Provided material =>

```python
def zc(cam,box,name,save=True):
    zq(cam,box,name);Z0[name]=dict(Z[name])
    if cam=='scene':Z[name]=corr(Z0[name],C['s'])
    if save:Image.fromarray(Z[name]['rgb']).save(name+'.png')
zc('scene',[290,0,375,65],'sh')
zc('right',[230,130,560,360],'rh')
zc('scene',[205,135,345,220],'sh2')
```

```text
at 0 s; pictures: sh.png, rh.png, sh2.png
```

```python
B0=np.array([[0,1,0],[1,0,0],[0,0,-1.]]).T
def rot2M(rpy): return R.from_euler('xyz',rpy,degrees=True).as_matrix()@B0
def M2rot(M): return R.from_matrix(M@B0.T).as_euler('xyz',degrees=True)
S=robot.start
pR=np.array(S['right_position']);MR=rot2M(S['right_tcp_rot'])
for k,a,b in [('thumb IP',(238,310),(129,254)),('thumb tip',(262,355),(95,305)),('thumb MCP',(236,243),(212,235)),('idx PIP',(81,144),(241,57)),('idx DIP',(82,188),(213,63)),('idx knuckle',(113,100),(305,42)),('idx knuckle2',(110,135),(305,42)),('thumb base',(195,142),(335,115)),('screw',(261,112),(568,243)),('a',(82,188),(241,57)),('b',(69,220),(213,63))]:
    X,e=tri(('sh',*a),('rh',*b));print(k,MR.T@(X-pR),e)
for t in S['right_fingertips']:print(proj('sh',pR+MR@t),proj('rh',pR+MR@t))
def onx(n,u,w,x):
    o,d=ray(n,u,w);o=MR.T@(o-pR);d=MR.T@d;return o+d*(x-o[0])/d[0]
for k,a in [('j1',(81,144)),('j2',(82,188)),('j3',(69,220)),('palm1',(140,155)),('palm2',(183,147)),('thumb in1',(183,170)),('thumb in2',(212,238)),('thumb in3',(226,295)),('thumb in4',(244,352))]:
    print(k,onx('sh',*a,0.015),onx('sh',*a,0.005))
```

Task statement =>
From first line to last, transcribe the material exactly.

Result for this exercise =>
```python
def zc(cam,box,name,save=True):
    zq(cam,box,name);Z0[name]=dict(Z[name])
    if cam=='scene':Z[name]=corr(Z0[name],C['s'])
    if save:Image.fromarray(Z[name]['rgb']).save(name+'.png')
zc('scene',[290,0,375,65],'sh')
zc('right',[230,130,560,360],'rh')
zc('scene',[205,135,345,220],'sh2')
```

```text
at 0 s; pictures: sh.png, rh.png, sh2.png
```

```python
B0=np.array([[0,1,0],[1,0,0],[0,0,-1.]]).T
def rot2M(rpy): return R.from_euler('xyz',rpy,degrees=True).as_matrix()@B0
def M2rot(M): return R.from_matrix(M@B0.T).as_euler('xyz',degrees=True)
S=robot.start
pR=np.array(S['right_position']);MR=rot2M(S['right_tcp_rot'])
for k,a,b in [('thumb IP',(238,310),(129,254)),('thumb tip',(262,355),(95,305)),('thumb MCP',(236,243),(212,235)),('idx PIP',(81,144),(241,57)),('idx DIP',(82,188),(213,63)),('idx knuckle',(113,100),(305,42)),('idx knuckle2',(110,135),(305,42)),('thumb base',(195,142),(335,115)),('screw',(261,112),(568,243)),('a',(82,188),(241,57)),('b',(69,220),(213,63))]:
    X,e=tri(('sh',*a),('rh',*b));print(k,MR.T@(X-pR),e)
for t in S['right_fingertips']:print(proj('sh',pR+MR@t),proj('rh',pR+MR@t))
def onx(n,u,w,x):
    o,d=ray(n,u,w);o=MR.T@(o-pR);d=MR.T@d;return o+d*(x-o[0])/d[0]
for k,a in [('j1',(81,144)),('j2',(82,188)),('j3',(69,220)),('palm1',(140,155)),('palm2',(183,147)),('thumb in1',(183,170)),('thumb in2',(212,238)),('thumb in3',(226,295)),('thumb in4',(244,352))]:
    print(k,onx('sh',*a,0.015),onx('sh',*a,0.005))
```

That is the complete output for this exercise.